Derzeit bewegt sich der Ölpreis zwar in einer breiten Seitwärtsspanne, von einem dynamischen Trend kann man also aktuell nicht sprechen. Aber das bleibt selten lange so, zumal im folgenden Chart auffällt, dass der Kurs seit Frühjahr 2023 mehrfach an der im Chart dick schwarz hervorgehobenen 1.000-Tage-Linie nach oben drehte. Solange diese momentan bei 79 US-Dollar verlaufende Linie hält, deutet das an, dass die Trader mehrheitlich das größere Potenzial auf der Oberseite sehen.

Und auch, wenn ein umgehendes Durchstarten des Wachstums bei beginnenden Leitzinssenkungen nicht wahrscheinlich wäre: Sollten die Trader am Rohölmarkt diese Karte spielen, wäre ein Ausbruch nach oben nicht auszuschließen. Aber:

Ölpreis-Prognose: Entwicklung Ölpreis der Sorte Brent von 2020 bis 2024 | Online Broker LYNX
Entwicklung Ölpreis der Sorte Brent von 2020 bis 2024 | marketmaker pp4

Dass es so kommt, ist denkbar, aber nicht sicher. Denn das wird auch von Aspekten abhängen, von denen man heute, im Frühjahr 2024, noch nicht einmal etwas ahnt. Und gerade weil man eine Glaskugel bräuchte, um vorhersehen zu können, wie sich die Rahmenbedingungen in den kommenden Monaten darstellen werden und was die Trader daraus machen, kann es letzten Endes nur eine Lösung geben, wenn es um die Frage geht, in welche Richtung man sich beim Rohöl-Trading orientieren könnte:

Konsequent dem Trend bzw. den charttechnischen Signalen zu folgen. Vor allem, weil ein Spruch beim Ölpreis noch öfter zutrifft als z. B. am Aktienmarkt: Unverhofft kommt oft!

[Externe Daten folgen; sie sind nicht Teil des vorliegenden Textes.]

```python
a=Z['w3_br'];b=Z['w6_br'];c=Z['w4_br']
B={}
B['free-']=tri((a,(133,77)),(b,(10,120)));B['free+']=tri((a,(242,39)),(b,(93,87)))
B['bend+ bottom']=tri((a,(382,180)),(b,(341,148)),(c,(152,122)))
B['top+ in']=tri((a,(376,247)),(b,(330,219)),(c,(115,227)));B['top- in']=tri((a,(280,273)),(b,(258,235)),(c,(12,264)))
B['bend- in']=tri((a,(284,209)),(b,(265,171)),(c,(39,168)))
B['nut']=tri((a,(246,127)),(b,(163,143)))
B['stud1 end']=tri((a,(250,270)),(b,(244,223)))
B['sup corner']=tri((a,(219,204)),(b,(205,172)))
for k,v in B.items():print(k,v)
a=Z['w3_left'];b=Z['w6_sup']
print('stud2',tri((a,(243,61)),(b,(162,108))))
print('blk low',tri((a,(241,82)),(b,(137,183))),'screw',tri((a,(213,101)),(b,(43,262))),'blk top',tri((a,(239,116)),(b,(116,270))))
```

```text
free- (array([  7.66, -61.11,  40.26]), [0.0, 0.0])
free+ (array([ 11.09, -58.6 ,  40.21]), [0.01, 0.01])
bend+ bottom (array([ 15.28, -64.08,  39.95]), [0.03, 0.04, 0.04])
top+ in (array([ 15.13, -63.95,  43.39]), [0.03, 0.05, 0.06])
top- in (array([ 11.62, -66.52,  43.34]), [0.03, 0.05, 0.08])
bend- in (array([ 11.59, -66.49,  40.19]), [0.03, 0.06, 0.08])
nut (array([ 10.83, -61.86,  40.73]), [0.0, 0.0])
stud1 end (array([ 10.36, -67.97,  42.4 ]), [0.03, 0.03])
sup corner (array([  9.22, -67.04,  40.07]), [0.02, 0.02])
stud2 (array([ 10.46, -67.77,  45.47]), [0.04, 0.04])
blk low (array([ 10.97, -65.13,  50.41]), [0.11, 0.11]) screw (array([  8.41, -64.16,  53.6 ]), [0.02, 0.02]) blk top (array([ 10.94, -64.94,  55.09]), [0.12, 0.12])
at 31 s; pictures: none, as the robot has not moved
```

Fazit unserer Ölpreis-Prognose 2024:

Legen Sie sich nie vorab fest, wenn Sie im Rohöl traden, sondern folgen Sie etablierten Trends. Die können, wie gesagt, verblüffend dynamisch und weitreichend ausfallen, und sie müssen, das haben die vorstehenden Charts gezeigt, nicht immer rational sein, d. h. den wirtschaftlichen Rahmenbedingungen entsprechen. Und auch, was diese Rahmenbedingungen angeht, gilt: Was heute richtig ist, kann morgen schon falsch sein. Folgen Sie daher konsequent dem Trend und nie persönlichen Vermutungen!